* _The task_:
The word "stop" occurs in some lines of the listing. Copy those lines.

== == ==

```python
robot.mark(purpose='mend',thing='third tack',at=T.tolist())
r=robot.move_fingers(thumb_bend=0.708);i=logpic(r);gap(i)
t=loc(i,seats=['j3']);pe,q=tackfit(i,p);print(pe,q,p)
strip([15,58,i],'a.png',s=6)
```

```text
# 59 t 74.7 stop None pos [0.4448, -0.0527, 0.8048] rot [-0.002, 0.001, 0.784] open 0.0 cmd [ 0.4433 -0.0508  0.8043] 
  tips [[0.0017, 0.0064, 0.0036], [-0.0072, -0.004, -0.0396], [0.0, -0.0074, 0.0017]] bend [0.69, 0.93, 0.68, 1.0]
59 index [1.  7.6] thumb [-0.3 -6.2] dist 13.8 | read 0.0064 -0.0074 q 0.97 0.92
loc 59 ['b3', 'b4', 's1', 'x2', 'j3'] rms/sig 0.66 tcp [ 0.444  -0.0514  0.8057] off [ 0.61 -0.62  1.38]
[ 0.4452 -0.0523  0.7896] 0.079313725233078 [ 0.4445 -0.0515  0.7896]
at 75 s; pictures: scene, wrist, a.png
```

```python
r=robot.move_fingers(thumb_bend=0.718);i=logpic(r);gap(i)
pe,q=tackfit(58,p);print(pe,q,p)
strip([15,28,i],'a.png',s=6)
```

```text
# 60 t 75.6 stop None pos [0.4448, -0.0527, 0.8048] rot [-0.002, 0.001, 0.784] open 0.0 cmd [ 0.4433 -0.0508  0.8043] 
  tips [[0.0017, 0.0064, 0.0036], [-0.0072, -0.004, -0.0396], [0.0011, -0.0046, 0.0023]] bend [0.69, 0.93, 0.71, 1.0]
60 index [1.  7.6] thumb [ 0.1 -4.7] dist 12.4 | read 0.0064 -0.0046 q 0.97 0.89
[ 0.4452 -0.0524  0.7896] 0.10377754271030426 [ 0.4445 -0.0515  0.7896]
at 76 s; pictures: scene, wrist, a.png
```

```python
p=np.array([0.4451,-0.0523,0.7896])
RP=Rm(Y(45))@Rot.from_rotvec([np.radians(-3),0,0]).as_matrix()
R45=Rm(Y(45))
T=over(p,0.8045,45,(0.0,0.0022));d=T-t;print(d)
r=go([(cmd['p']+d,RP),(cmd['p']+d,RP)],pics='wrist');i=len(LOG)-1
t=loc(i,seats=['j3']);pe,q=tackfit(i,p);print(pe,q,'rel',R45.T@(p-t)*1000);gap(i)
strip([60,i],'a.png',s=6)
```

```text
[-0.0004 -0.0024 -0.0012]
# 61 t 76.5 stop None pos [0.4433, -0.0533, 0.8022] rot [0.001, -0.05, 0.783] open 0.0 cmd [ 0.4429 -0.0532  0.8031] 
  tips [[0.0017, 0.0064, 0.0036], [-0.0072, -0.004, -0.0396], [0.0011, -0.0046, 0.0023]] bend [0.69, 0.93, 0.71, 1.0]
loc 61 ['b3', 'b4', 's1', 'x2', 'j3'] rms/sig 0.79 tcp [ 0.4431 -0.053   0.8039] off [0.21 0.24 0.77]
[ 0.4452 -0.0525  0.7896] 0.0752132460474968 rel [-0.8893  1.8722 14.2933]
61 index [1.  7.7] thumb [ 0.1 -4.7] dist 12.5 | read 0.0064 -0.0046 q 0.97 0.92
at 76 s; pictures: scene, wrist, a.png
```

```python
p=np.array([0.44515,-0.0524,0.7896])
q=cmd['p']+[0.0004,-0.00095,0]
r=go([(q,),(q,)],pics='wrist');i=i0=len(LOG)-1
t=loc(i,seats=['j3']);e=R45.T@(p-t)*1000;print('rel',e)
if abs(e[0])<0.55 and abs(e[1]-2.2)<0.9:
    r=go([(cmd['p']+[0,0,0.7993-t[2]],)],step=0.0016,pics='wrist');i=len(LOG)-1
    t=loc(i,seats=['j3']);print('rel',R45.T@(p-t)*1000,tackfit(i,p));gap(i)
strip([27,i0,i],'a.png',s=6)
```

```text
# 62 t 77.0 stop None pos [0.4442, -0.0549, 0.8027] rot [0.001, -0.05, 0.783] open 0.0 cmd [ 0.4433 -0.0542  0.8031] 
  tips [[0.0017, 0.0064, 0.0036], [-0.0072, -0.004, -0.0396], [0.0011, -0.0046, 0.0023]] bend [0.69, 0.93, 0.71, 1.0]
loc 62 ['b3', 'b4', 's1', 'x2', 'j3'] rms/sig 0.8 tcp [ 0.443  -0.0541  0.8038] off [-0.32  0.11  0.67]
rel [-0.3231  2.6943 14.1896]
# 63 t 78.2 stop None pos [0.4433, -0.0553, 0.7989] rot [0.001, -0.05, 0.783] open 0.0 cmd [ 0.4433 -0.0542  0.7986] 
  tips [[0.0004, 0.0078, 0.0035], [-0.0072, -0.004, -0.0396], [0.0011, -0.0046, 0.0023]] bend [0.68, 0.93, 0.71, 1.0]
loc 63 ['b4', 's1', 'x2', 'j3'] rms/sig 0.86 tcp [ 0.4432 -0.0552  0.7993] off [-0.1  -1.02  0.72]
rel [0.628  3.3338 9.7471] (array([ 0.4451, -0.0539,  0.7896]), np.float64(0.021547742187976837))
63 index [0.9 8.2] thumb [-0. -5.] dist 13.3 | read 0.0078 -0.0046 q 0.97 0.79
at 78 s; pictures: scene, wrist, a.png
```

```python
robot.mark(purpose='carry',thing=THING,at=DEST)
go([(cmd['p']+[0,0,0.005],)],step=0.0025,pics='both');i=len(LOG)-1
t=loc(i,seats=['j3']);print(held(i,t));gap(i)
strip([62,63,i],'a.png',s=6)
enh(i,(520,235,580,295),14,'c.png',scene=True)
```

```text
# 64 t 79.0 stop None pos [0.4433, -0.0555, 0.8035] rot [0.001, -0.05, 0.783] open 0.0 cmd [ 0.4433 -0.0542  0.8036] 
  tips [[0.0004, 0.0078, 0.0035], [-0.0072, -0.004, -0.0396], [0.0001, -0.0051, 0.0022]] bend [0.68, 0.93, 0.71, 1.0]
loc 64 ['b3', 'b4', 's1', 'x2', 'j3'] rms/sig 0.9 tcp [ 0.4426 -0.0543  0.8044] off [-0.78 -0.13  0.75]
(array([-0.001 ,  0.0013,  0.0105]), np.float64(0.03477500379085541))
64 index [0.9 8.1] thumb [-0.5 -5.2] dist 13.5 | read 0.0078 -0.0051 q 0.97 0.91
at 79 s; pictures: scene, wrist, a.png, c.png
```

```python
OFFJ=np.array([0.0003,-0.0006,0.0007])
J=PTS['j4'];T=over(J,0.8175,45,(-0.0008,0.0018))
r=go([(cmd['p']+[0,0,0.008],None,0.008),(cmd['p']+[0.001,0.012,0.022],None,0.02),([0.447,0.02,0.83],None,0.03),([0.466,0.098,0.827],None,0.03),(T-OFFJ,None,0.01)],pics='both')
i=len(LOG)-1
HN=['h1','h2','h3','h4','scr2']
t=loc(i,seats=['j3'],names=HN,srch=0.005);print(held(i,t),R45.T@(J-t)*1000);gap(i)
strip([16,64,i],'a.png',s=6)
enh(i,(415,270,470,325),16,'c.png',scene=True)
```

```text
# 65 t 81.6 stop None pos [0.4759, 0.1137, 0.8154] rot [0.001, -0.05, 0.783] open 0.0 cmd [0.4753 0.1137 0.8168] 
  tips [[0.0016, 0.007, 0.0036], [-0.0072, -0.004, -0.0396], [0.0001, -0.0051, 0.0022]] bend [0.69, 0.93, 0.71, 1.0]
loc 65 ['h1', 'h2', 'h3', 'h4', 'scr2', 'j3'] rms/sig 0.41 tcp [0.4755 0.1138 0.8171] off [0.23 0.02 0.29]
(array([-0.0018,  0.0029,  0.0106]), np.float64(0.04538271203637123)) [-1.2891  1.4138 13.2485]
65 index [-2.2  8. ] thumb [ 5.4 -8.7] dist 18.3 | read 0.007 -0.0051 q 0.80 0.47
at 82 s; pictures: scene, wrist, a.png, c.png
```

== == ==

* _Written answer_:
# 59 t 74.7 stop None pos [0.4448, -0.0527, 0.8048] rot [-0.002, 0.001, 0.784] open 0.0 cmd [ 0.4433 -0.0508  0.8043] 
# 60 t 75.6 stop None pos [0.4448, -0.0527, 0.8048] rot [-0.002, 0.001, 0.784] open 0.0 cmd [ 0.4433 -0.0508  0.8043] 
# 61 t 76.5 stop None pos [0.4433, -0.0533, 0.8022] rot [0.001, -0.05, 0.783] open 0.0 cmd [ 0.4429 -0.0532  0.8031] 
# 62 t 77.0 stop None pos [0.4442, -0.0549, 0.8027] rot [0.001, -0.05, 0.783] open 0.0 cmd [ 0.4433 -0.0542  0.8031] 
# 63 t 78.2 stop None pos [0.4433, -0.0553, 0.7989] rot [0.001, -0.05, 0.783] open 0.0 cmd [ 0.4433 -0.0542  0.7986] 
# 64 t 79.0 stop None pos [0.4433, -0.0555, 0.8035] rot [0.001, -0.05, 0.783] open 0.0 cmd [ 0.4433 -0.0542  0.8036] 
# 65 t 81.6 stop None pos [0.4759, 0.1137, 0.8154] rot [0.001, -0.05, 0.783] open 0.0 cmd [0.4753 0.1137 0.8168] 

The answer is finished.